I want to tell you, I'm a believer.
what I'm seeing happening is absolutely nothing short of a great thing.
And there's a beat.
People are walking with more bounce in there.
It's all around.
I gave you quite a bit of grief.
Huh?
I gave you grief.
You gave me grief?
I gave you grief when it was a binary choice.
You're still complaining about Trump and it was a binary choice.
Are you kidding me?
I think this guy is turning out to be the president.
One of the pilots on that miraculous trip to Iran that we wiped out, whatever the hell we wiped out.
He said, you're the only guy in the presidency that would have done what you did.
One of the pilots said that.
And you know what?
He's probably right.
I know him for 35 years.
That is a hell of an admission.
That's a hell of an admission from the creator of Home Depot, I'll tell you, and lots of other things.

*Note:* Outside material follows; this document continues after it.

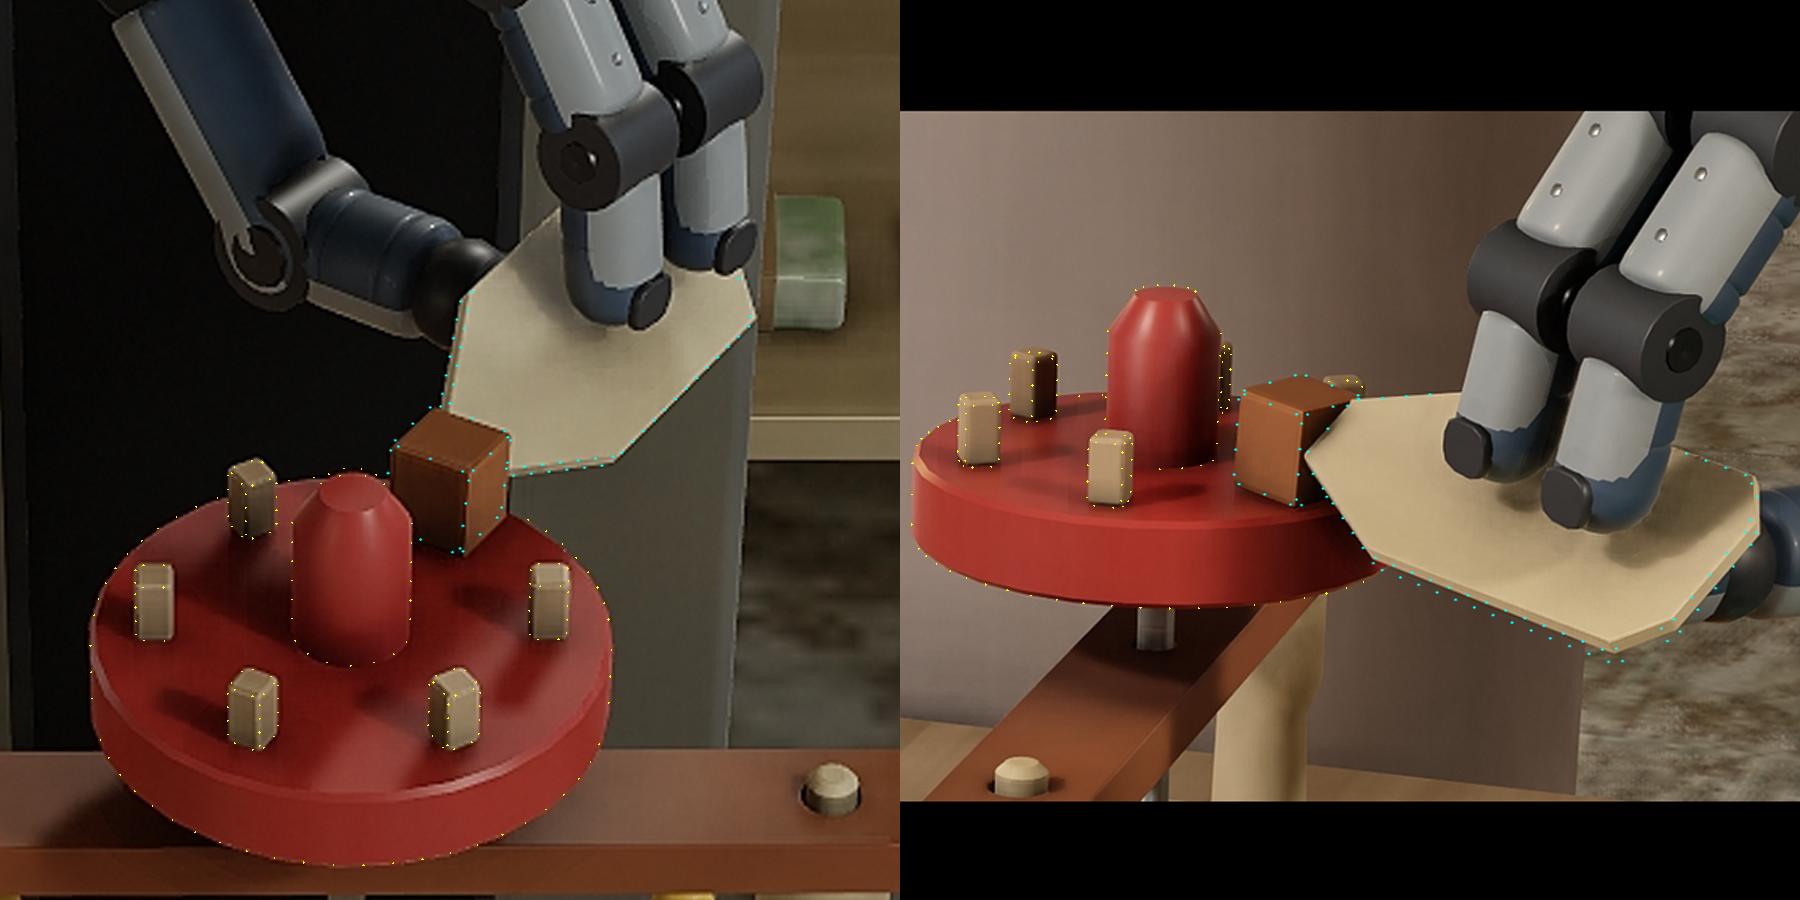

But Home Depot was his baby.
Is Chairman Powell going to stay or go?
Go, stay, go, stay, leave, don't?
Is Chairman Powell guilty of building a Tosh Mahal for himself on government money and therefore he can be thrown out for cause?
We don't know.
He has less than a year to go.
He stubbornly will not reduce interest rates.
He was reducing interest rates when there were no interest rates to reduce.
People were paying nothing for mortgages, not for mortgages, for loans on cars and just about nothing for mortgages.
He created the phony, completely phony baloney Biden economy.
He's the single biggest reason that Trump has to dig us out.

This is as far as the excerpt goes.